Мартынова я не предупредил, что мне, дорожившему в высшей степени
его мнением о моей игре (да и всех остальных) вообще, главным образом
хотелось узнать взгляд его на мое понимание сцены вранья, тем более что уже за
несколько лет до того, в приезд Мартынова в Харьков {7}, я, тогда только что
кончивший курс в университете, играл с ним (как "аматер") второй акт "Ревизора"
и был им одобрен относительно общего характера игры. Я просто просил его
прийти хоть раз посмотреть нас, дать свои указания и советы.

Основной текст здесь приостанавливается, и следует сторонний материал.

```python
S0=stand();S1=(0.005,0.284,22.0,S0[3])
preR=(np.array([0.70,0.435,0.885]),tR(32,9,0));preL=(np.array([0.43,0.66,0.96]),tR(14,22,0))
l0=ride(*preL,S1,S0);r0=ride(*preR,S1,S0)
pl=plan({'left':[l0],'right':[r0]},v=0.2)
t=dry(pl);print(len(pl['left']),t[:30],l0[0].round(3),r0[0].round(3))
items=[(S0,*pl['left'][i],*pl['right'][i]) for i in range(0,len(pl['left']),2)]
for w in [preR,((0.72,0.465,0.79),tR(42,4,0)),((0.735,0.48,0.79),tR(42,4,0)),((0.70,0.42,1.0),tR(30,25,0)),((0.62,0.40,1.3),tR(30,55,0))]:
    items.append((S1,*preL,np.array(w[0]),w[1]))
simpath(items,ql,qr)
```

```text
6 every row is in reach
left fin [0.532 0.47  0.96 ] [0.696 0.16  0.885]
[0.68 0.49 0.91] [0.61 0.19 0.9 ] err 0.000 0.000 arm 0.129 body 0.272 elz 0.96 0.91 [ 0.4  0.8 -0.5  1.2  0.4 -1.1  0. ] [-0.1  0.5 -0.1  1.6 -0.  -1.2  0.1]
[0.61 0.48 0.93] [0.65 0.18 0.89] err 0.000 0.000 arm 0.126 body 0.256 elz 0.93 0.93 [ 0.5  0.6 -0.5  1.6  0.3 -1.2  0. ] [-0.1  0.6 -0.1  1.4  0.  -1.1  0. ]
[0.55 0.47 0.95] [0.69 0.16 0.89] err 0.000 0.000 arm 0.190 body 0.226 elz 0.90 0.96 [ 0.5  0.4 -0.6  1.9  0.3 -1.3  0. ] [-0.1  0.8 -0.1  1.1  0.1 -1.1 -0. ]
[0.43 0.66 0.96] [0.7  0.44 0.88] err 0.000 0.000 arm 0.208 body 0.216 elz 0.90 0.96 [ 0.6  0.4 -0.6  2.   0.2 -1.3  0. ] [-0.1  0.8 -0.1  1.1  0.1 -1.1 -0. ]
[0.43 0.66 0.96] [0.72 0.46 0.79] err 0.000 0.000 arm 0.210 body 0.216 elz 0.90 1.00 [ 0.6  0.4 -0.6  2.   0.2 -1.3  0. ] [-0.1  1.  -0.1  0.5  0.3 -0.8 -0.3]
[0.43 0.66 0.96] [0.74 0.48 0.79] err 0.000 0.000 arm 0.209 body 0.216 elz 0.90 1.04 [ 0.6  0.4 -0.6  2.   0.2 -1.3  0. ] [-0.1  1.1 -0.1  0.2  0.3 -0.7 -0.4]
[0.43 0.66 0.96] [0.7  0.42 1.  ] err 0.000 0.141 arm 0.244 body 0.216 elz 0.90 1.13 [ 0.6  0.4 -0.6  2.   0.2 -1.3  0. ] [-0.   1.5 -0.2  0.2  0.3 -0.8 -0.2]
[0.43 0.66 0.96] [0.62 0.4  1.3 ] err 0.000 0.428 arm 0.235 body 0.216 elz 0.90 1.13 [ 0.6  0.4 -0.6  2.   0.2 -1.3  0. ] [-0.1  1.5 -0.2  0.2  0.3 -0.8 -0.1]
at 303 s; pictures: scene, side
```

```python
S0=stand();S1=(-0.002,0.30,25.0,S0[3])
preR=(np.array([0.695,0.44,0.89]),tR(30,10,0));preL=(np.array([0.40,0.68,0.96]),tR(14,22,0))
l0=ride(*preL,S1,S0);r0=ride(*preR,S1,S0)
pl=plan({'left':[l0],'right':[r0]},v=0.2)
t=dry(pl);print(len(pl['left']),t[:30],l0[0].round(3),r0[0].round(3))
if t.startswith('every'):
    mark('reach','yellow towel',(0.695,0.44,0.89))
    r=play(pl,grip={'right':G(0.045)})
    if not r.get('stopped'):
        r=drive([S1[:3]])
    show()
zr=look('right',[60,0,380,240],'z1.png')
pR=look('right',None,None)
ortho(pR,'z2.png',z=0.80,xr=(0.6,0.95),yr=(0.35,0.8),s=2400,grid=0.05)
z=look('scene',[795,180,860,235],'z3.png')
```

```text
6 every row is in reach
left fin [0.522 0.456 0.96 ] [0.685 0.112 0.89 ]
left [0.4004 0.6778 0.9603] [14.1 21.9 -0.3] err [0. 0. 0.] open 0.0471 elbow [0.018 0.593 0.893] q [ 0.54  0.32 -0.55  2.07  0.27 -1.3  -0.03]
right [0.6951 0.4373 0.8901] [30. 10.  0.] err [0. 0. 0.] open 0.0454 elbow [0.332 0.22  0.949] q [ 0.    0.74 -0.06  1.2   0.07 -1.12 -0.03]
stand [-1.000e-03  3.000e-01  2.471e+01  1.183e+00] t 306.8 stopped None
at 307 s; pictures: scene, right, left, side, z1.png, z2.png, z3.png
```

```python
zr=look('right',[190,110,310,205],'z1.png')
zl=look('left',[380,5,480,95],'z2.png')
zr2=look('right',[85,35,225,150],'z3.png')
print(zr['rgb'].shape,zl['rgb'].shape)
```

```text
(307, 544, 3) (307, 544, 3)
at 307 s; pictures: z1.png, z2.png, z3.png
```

Мартынов очень
внимательно смотрел, в антрактах делал замечания и исправления, вообще
относился вполне одобрительно, но после третьего действия отвел меня в сторону
и сказал:
– Послушайте, отчего вы сцену хвастовства Хлестакова ведете так?
– Как, Александр Евстафьевич?
222
– Да что-то по-особенному... мне показалось...
– Неправильно?
– Как вам сказать?.. Странно что-то... выходит как-то скорее драматично, чем комично... Вы у кого-нибудь переняли эту манеру или сами додумались?..
И когда я ему ответил, что "сам додумался", что, напротив того, все
Хлестаковы играли эту сцену как раз наоборот, он спросил:
– На каком же основании вы нашли, что нужно играть так, как вы играете?